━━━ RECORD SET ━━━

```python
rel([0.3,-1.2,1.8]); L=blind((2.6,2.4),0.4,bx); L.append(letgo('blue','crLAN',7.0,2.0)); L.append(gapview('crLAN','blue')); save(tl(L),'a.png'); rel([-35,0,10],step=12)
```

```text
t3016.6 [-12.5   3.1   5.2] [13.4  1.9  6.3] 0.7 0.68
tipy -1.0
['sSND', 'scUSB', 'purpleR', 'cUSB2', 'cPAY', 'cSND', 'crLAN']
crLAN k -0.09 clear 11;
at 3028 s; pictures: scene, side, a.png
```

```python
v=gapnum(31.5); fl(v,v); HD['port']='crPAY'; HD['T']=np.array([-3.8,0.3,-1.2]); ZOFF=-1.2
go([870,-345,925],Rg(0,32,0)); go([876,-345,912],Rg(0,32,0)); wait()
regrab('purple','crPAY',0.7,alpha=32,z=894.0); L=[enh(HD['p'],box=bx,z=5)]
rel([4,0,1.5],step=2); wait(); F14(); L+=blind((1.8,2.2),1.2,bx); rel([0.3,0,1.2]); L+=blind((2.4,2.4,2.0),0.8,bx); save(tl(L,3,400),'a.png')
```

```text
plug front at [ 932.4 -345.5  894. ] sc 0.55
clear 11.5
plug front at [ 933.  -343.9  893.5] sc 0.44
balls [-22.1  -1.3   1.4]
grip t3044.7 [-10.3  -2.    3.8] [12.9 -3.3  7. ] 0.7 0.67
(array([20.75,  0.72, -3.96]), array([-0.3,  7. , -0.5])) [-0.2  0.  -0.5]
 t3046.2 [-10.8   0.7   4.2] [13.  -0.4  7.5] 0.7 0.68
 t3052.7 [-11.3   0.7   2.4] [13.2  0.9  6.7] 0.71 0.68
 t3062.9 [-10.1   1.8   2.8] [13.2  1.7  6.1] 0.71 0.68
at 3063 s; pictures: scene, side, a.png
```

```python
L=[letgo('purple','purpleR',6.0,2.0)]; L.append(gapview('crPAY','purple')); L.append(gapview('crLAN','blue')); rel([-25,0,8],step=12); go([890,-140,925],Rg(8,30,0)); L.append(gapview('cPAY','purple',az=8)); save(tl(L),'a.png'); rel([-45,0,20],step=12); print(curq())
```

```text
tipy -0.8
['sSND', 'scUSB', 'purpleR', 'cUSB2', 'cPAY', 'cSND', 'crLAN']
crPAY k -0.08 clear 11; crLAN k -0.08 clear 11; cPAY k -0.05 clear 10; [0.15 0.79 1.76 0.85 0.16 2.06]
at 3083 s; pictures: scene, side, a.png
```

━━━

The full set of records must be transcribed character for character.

```python
rel([0.3,-1.2,1.8]); L=blind((2.6,2.4),0.4,bx); L.append(letgo('blue','crLAN',7.0,2.0)); L.append(gapview('crLAN','blue')); save(tl(L),'a.png'); rel([-35,0,10],step=12)
```

```text
t3016.6 [-12.5   3.1   5.2] [13.4  1.9  6.3] 0.7 0.68
tipy -1.0
['sSND', 'scUSB', 'purpleR', 'cUSB2', 'cPAY', 'cSND', 'crLAN']
crLAN k -0.09 clear 11;
at 3028 s; pictures: scene, side, a.png
```

```python
v=gapnum(31.5); fl(v,v); HD['port']='crPAY'; HD['T']=np.array([-3.8,0.3,-1.2]); ZOFF=-1.2
go([870,-345,925],Rg(0,32,0)); go([876,-345,912],Rg(0,32,0)); wait()
regrab('purple','crPAY',0.7,alpha=32,z=894.0); L=[enh(HD['p'],box=bx,z=5)]
rel([4,0,1.5],step=2); wait(); F14(); L+=blind((1.8,2.2),1.2,bx); rel([0.3,0,1.2]); L+=blind((2.4,2.4,2.0),0.8,bx); save(tl(L,3,400),'a.png')
```

```text
plug front at [ 932.4 -345.5  894. ] sc 0.55
clear 11.5
plug front at [ 933.  -343.9  893.5] sc 0.44
balls [-22.1  -1.3   1.4]
grip t3044.7 [-10.3  -2.    3.8] [12.9 -3.3  7. ] 0.7 0.67
(array([20.75,  0.72, -3.96]), array([-0.3,  7. , -0.5])) [-0.2  0.  -0.5]
 t3046.2 [-10.8   0.7   4.2] [13.  -0.4  7.5] 0.7 0.68
 t3052.7 [-11.3   0.7   2.4] [13.2  0.9  6.7] 0.71 0.68
 t3062.9 [-10.1   1.8   2.8] [13.2  1.7  6.1] 0.71 0.68
at 3063 s; pictures: scene, side, a.png
```

```python
L=[letgo('purple','purpleR',6.0,2.0)]; L.append(gapview('crPAY','purple')); L.append(gapview('crLAN','blue')); rel([-25,0,8],step=12); go([890,-140,925],Rg(8,30,0)); L.append(gapview('cPAY','purple',az=8)); save(tl(L),'a.png'); rel([-45,0,20],step=12); print(curq())
```

```text
tipy -0.8
['sSND', 'scUSB', 'purpleR', 'cUSB2', 'cPAY', 'cSND', 'crLAN']
crPAY k -0.08 clear 11; crLAN k -0.08 clear 11; cPAY k -0.05 clear 10; [0.15 0.79 1.76 0.85 0.16 2.06]
at 3083 s; pictures: scene, side, a.png
```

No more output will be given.